“Did you get what you needed?” he asked.
“I did,” Tessa said.
Burke nodded once, then stepped out into the bullpen like he was bracing himself for impact.
No one moved.
Tessa looked again at the photo—Sara’s open joy, Scout’s easy grin. Relief cut through her, sharp and guilty.
Get it together, Quinn.
She slipped the photo back into the file and reached for her jacket.
When she stepped into the bullpen, conversation stalled. Eyes followed her.
You don’t question one of us.
It reminded her of her first posting—the weight in the room when she’d reported misconduct against a hometown favorite. Back then, her hands had shaken.
Now, they were steady.
Near the command board, Luke Hale glanced up and gave a small, deliberate nod.
It helped more than she expected.
Miller’s Ridge—Afternoon
Mist crawled low across the field where search crews regrouped. Floodlights glowed dull against the gray. Fatigue weighed on everymovement—on every shoulder, every step, every set of eyes that refused to stop scanning the tree line.
As Tessa stepped from her SUV, the chatter dipped.
“That’s her,” someone muttered.
She ignored it.
Burke stood over the map with the fire chief, finger tracking grid lines like they were veins. Scout checked his radio nearby, shoulders tight, gaze fixed toward the mountain like he could will the fog to lift.
The air between them was thick but controlled.

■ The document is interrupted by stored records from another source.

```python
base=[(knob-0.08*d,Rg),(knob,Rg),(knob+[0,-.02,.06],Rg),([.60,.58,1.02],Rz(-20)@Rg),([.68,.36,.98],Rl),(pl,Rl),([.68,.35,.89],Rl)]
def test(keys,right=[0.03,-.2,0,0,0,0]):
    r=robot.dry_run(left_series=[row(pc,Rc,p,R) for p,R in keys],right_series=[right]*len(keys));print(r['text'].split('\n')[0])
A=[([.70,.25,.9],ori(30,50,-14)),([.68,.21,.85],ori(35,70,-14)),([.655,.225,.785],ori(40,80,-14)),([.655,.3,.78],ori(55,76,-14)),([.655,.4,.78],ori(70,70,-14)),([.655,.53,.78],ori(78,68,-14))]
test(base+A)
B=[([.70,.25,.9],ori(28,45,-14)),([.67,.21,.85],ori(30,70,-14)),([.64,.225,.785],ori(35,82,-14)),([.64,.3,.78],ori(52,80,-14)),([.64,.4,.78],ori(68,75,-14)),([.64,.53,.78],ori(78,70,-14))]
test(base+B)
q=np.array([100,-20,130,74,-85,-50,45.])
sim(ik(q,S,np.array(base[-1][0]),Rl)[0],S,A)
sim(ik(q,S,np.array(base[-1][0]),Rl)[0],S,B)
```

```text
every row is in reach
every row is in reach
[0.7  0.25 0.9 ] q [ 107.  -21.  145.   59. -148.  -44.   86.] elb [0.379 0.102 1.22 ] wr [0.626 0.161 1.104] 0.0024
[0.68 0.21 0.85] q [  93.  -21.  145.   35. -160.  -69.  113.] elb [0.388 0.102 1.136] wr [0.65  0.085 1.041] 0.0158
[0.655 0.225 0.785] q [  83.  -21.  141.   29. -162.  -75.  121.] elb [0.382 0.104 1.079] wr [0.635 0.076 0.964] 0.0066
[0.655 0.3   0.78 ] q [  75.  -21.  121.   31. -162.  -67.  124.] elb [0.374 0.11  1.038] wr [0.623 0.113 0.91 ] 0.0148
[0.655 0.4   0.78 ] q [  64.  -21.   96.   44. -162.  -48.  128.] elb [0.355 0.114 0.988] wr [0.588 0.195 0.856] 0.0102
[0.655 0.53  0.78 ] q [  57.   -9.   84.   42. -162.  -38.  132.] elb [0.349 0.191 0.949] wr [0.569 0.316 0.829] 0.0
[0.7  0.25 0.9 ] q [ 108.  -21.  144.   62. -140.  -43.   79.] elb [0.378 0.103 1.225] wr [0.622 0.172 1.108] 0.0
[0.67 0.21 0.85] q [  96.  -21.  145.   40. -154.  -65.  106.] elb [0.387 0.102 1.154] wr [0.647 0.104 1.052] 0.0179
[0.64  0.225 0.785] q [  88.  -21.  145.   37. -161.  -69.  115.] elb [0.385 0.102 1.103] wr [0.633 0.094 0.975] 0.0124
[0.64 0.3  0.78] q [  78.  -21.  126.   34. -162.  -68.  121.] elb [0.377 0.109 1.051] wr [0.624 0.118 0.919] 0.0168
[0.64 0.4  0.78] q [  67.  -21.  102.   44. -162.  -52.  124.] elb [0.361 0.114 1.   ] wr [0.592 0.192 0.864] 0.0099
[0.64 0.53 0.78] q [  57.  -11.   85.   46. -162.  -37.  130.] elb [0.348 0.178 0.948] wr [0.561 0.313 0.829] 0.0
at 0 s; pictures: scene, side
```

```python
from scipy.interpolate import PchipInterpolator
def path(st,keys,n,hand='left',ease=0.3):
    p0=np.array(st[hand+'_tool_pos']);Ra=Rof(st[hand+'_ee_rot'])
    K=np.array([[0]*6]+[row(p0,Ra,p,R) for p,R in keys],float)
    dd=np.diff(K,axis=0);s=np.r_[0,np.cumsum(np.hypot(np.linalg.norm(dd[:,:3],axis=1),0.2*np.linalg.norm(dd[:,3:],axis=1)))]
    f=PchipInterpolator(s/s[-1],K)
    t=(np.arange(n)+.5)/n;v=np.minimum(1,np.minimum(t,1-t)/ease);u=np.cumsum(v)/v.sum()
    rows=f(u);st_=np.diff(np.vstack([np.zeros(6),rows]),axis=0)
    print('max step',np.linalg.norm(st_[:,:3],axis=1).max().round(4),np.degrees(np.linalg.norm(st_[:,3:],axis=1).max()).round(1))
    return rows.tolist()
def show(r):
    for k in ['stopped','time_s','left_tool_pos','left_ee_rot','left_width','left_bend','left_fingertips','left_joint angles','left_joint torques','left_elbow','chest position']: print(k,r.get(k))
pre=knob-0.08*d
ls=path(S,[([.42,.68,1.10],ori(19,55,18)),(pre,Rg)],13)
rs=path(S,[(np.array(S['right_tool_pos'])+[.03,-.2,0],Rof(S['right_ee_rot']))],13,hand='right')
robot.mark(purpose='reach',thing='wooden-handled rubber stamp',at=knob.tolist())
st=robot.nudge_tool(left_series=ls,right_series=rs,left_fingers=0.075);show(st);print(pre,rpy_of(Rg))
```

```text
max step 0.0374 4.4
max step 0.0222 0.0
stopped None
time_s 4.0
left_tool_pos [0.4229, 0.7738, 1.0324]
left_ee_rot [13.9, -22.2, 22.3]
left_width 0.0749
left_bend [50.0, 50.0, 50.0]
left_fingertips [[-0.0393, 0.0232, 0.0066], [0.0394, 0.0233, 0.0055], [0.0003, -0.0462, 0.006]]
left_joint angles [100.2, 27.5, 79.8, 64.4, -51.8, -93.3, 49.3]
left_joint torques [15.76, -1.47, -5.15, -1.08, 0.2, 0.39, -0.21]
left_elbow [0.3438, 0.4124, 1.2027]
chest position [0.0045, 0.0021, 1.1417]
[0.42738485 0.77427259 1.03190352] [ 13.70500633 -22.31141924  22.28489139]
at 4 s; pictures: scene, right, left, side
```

Luke Hale shifted closer. “Ma’am—update from the south grid?”
Jenkins muttered something under his breath.
Scout turned his head, measured and sharp. “If you want to help,” he said evenly, “then help. Otherwise let her do her job.”
Silence.
The men who’d been half-smirking a minute ago suddenly found reasons to look at their boots.
When the group dispersed, Scout remained by the truck, hands braced on the tailgate like he was holding himself in place.
“You didn’t have to do that,” Tessa said quietly.
“Yeah,” he replied. “I did.”
A beat.
“You’d have done the same.”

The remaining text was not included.